Belajar adalah untuk mencari, mendapatkan dan mengetahui ilmu. Lee Cronbach mengungkapkan bahwa belajar merupakan perubahan prilaku sebagai hasil dari pengalaman. Karena itu, menurutnya sebaik-baik belajar adalah dengan mengalami sesuatu. Mengalami sesuatu yaitu dengan mempergunakan panca inderanya mata untuk mengamati, telinga untuk
mendengar, hidung untuk mencium, lidah untuk merasa, kulit juga untuk merasakan sesuatu sehingga diharapkan seorang pembelajar mampu membaca, mengamati, meniru, dan kemudian mengolahnya.
Berangkat dari alur pikiran pakar di atas, maka sesungguhnya belajar dilakukan melalui proses imajinatif dan kreatif. Bukan semata-mata teori yang diberikan kepada pembelajar. Seabrek teori yang dijejalkan kepada pembelajar, tidak akan mengantarkannya kearah mengalami sesuatu. Apalagi teori-teori tersebut dimaksudkan untuk mengejar target atau nilai tertentu. Sesungguhnya yang terpenting dari belajar adalah bukan nilai, tetapi pengalaman yang diperoleh melalui proses imajinatif dan kreatif, sehingga memiliki kebermaknaan bagi pembelajar.

Konsep dasar pembelajaran

Belajar sebagai suatu kegiatan yang dilakukan manusia sejak lama dan telah menjadi objek kajian dari beberapa pakar. Bahkan banyak teori yang dikemukakan untuk menjawab pertanyaan tentang konsep belajar atau pembelajaran ini, teori-teori yang muncul tersebut antara lain dikemukakan oleh Thorpe (1950), menkonsepsikan belajar sebagai suatu perubahan nilai, kecakapan, sikap dan perilaku yang terjadi dengan usaha yang disengaja melalui rangsangan atau stimuli. Perubahan yang terjadi pada diri peserta didik adalah dalam bentuk tanggapan atau respon terhadap rangsangan tersebut. Gagne (1970) dan Trafers (1972), mendefinisikan belajar sebagai suatu perubahan disposisi atau kecakapan baru yang terjadi karena adanya usaha yang disengaja. Sedangkan Munn (1965) berpendapat bahwa belajar merupakan upaya untuk merubah (memodifikasi) tingkah laku sebagai perolehan dari suatu kegiatan. Beberapa prinsip belajar berdasarkan konsep dan aliran pembelajaran, dikemukakan oleh beberapa orang pakar sebagai mana ditulis di bawah ini.

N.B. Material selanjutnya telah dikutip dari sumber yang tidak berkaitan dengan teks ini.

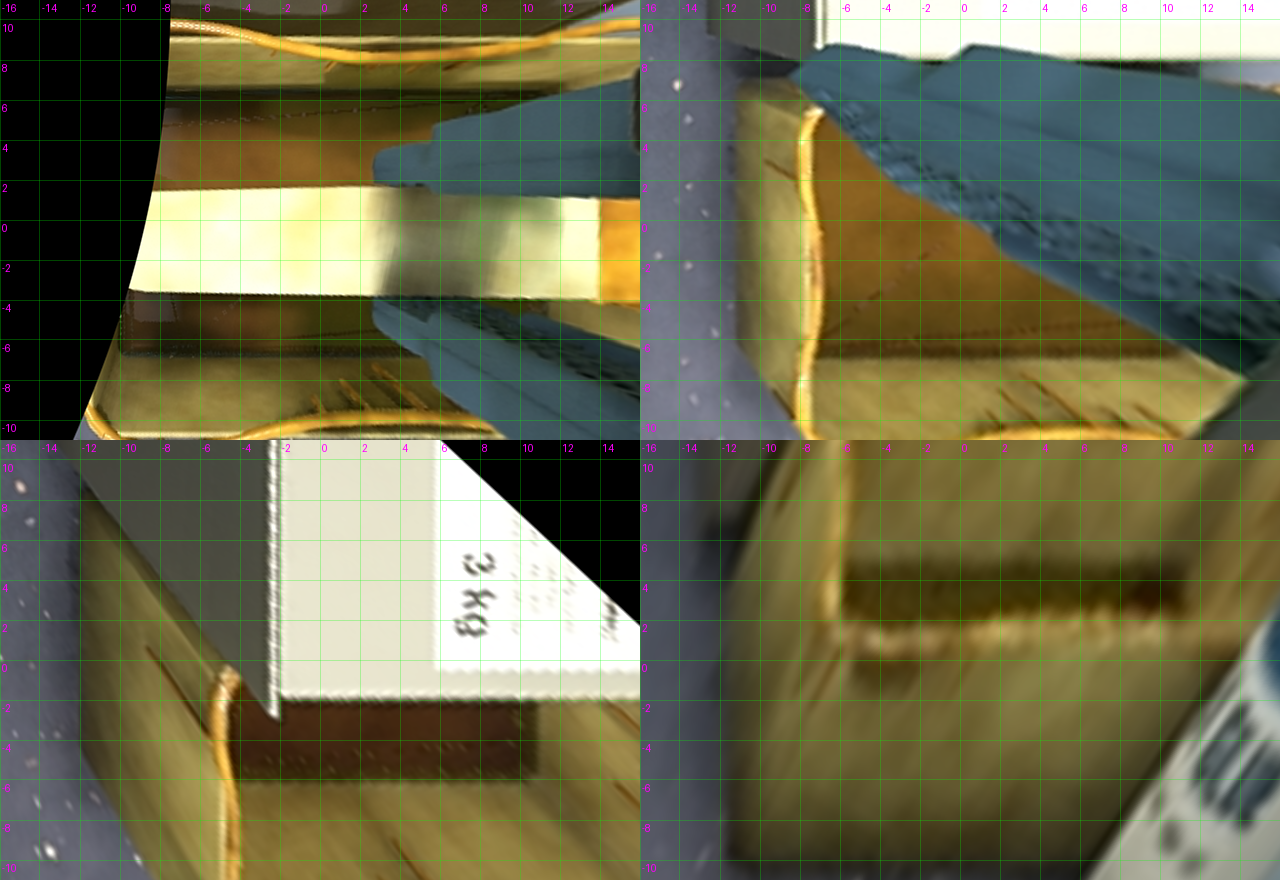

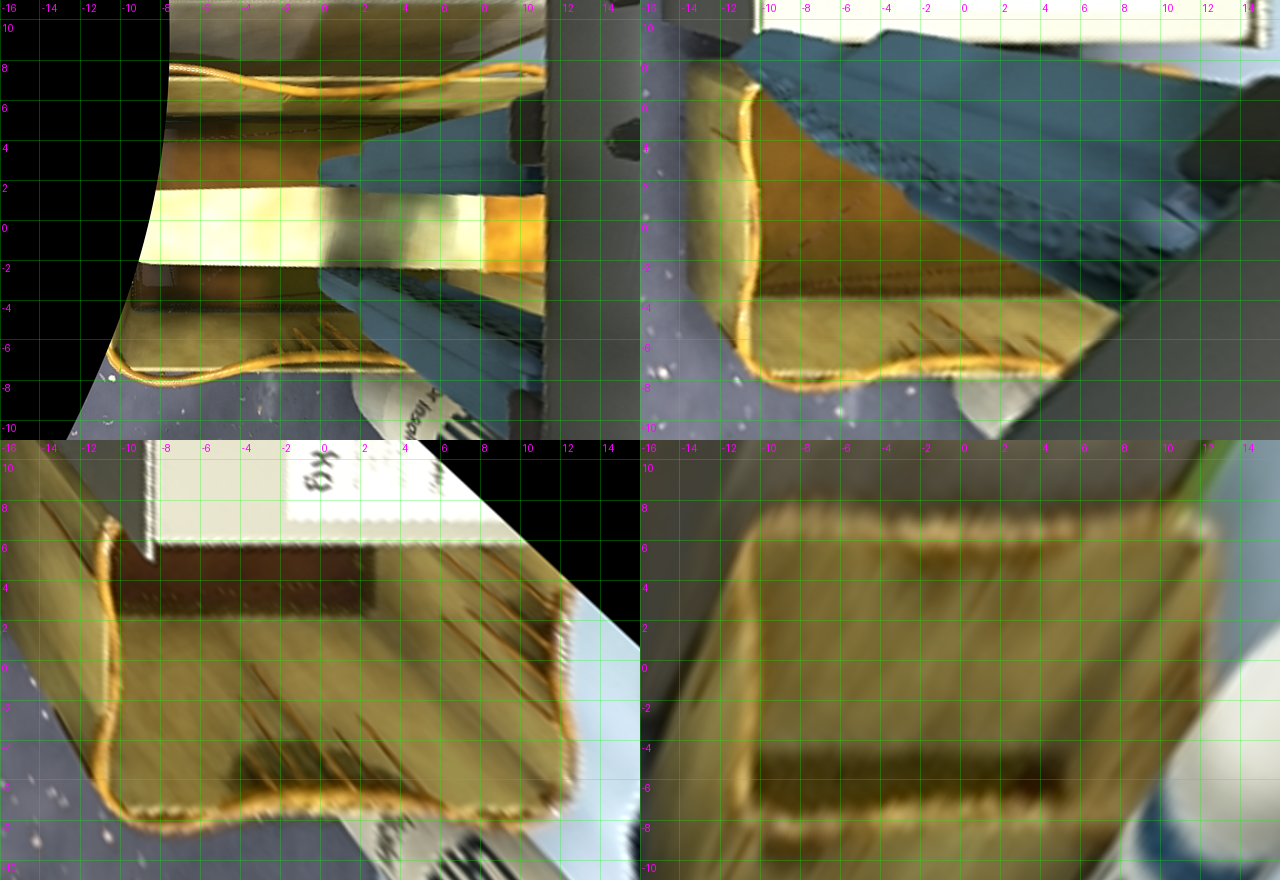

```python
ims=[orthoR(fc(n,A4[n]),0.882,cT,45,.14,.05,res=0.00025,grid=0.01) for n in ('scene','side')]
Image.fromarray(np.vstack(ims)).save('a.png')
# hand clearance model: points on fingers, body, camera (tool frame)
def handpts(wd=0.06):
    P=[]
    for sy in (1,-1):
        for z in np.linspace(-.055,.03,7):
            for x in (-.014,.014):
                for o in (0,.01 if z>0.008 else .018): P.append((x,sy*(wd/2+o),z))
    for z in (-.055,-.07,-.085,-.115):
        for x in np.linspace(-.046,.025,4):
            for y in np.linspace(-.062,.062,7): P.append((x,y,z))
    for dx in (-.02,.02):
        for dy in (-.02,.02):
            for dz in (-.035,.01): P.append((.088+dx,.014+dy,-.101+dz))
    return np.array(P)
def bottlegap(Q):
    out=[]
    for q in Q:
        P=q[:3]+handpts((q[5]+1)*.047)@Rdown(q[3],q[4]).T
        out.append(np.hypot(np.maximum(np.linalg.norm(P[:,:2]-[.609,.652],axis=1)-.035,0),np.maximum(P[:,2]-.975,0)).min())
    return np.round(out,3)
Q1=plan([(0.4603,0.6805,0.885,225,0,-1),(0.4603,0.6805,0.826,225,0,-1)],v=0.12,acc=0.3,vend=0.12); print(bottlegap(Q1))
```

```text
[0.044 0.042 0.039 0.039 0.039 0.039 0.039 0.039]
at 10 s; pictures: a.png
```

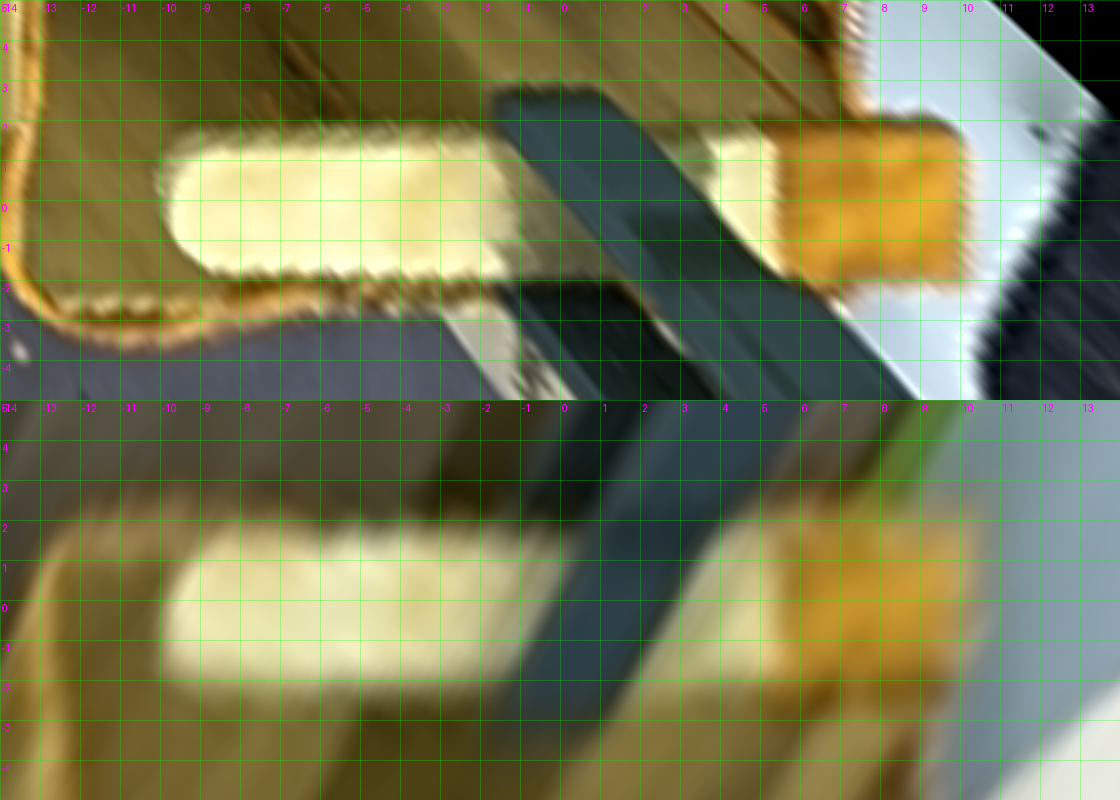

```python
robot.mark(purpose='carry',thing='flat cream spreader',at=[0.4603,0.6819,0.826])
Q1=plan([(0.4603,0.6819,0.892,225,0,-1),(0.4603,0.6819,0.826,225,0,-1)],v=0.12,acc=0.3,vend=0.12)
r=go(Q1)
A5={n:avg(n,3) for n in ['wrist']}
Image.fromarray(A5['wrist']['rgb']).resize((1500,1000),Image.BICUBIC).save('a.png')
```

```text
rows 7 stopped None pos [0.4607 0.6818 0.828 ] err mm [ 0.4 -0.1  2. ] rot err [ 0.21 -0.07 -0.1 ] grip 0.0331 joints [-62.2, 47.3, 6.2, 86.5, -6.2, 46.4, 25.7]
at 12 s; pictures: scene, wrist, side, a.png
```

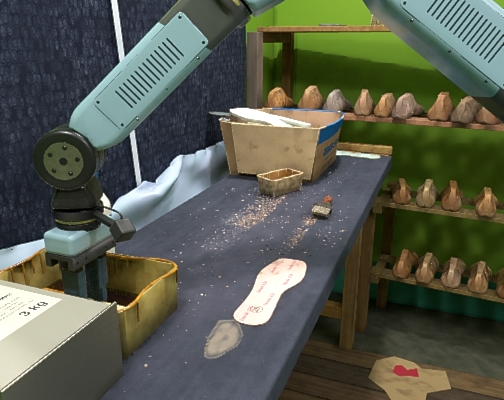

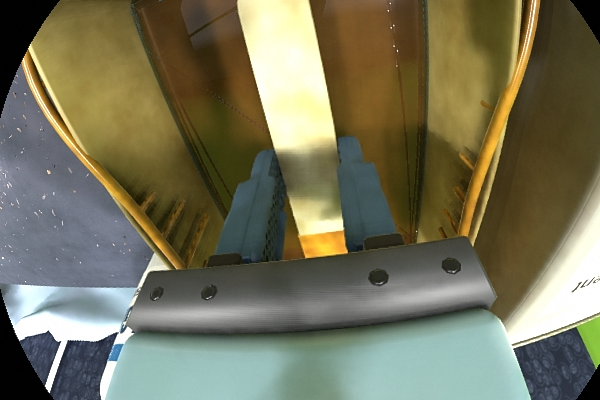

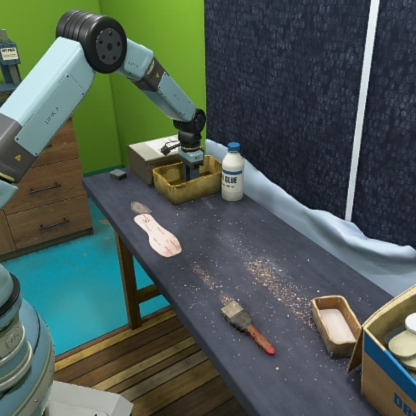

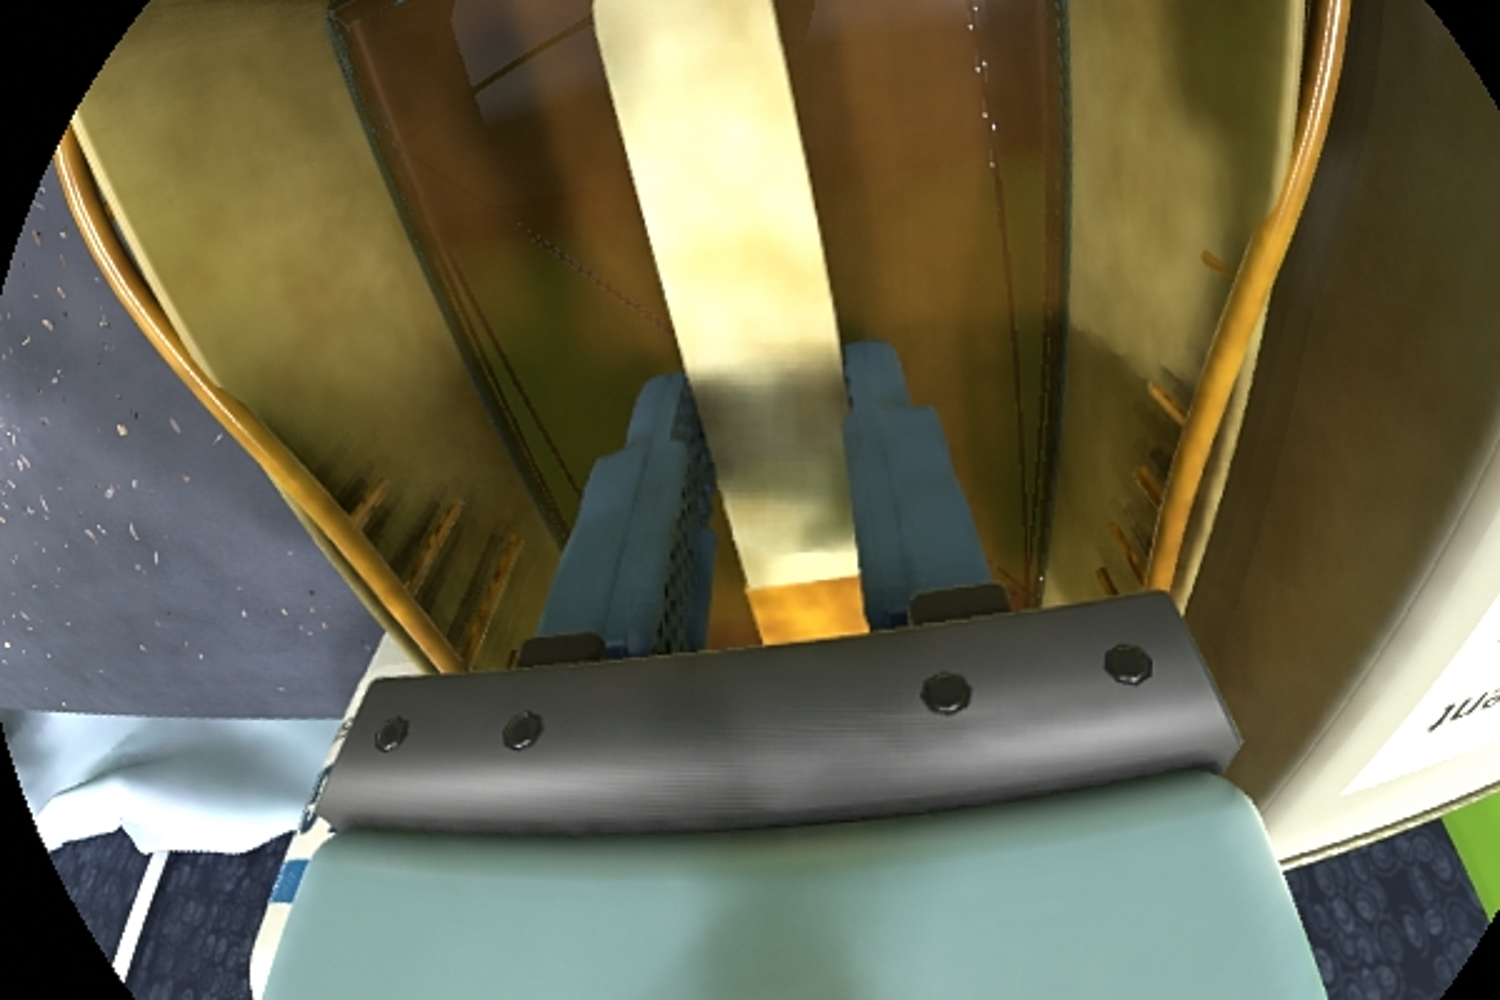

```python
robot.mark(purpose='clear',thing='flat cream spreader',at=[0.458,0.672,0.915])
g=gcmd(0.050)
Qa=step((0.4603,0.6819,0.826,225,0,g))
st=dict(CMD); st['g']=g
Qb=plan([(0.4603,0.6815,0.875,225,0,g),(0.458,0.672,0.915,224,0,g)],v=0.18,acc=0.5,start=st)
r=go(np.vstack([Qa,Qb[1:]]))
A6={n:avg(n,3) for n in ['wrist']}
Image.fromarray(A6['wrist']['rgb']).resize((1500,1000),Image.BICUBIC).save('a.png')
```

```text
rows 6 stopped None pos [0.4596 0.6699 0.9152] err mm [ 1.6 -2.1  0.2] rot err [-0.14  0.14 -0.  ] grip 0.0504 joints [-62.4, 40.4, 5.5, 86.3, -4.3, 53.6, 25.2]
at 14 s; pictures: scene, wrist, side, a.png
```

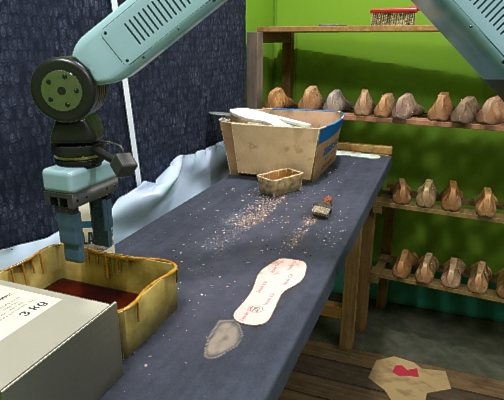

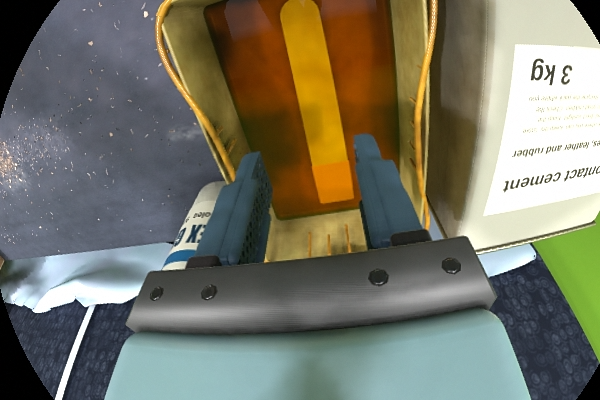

Konsep J. Piaget mengidentifikasikan 4 tahapan perkembangan kognitif pada individu, yaitu melalui tahap: sensori-motorik, pra-operasional, operasional konkrit dan operasi formal atau proporsional. Tahap operasional konkrit lebih mudah dikembangkan apabila melalui tindakan-tindakan langsung (direct actions). Pada taraf ini dimungkinkan terjadinya perkembangan operasional formal. Para peserta didik yang tidak pernah mengalami pendidikan sekolah atau mereka yang putus sekolah, perkembangan kondisinya mulai berfungsi pada tahap operasional konkrit. Studi yang dilakukan oleh Arenberg, mengungkapkan bahwa; pada umumnya orang dewasa yang tidak pernah mengalami pendidikan sekolah atau mereka yang putus sekolah relatif kurang mampu mempelajari hal-hal yang disajikan dalam bentuk abstrak. Sebaliknya, pelajaran yang disajikan berdasarkan pengalaman hidup sehari-hari akan dengan mudah mereka tangkap.

Teori Belajar

Pakar teknologi pendidikan, Gagne, Briggs & Wager (1993, hlm, 3-11) menyatakan bahwa proses seseorang dapat dipengaruhi oleh faktor internal peserta didik itu sendiri dan faktor eksternal, yaitu pengaturan kondisi belajar. Proses belajar terjadi karena sinergi memori jangka pendek dan jangka panjang diaktifkan melalui penciptaan faktor eksternal, yaitu pembelajan atau lingkungan belajar. Melalui inderanya, peserta didik dapat menyerapa materi secara berbeda. Pengajar mengarahkan agar pemrosesan informasi untuk memori jangka panjang dapat berlansung lancar.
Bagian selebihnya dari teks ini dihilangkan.